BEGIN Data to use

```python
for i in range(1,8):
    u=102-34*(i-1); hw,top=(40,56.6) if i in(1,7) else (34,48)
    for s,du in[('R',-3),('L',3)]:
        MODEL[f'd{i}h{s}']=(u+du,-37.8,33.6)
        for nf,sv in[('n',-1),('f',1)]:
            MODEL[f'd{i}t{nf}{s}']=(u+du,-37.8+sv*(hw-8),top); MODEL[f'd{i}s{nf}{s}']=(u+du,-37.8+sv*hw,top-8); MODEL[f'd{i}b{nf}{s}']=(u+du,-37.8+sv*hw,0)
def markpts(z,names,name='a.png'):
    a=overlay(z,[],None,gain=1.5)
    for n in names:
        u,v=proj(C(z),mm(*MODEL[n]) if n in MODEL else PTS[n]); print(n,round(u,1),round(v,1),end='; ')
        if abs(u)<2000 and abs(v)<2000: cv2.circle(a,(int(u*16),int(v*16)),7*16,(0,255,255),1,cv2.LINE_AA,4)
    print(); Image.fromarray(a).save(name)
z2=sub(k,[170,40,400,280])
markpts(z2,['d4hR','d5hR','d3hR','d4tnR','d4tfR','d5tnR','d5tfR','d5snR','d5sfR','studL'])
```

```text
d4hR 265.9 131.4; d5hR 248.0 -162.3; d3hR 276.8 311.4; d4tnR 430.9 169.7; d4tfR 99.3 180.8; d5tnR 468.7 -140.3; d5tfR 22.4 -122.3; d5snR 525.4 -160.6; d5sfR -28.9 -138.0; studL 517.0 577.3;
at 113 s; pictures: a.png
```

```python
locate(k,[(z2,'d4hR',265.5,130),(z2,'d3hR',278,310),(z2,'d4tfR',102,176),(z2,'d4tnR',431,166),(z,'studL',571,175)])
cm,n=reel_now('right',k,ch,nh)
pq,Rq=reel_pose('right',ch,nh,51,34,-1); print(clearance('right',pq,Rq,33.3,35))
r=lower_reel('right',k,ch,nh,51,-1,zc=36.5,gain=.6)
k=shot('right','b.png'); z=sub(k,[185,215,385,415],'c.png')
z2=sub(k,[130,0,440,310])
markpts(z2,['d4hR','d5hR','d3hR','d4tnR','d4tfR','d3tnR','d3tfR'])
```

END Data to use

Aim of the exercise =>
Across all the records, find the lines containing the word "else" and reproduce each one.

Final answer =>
    u=102-34*(i-1); hw,top=(40,56.6) if i in(1,7) else (34,48)
        u,v=proj(C(z),mm(*MODEL[n]) if n in MODEL else PTS[n]); print(n,round(u,1),round(v,1),end='; ')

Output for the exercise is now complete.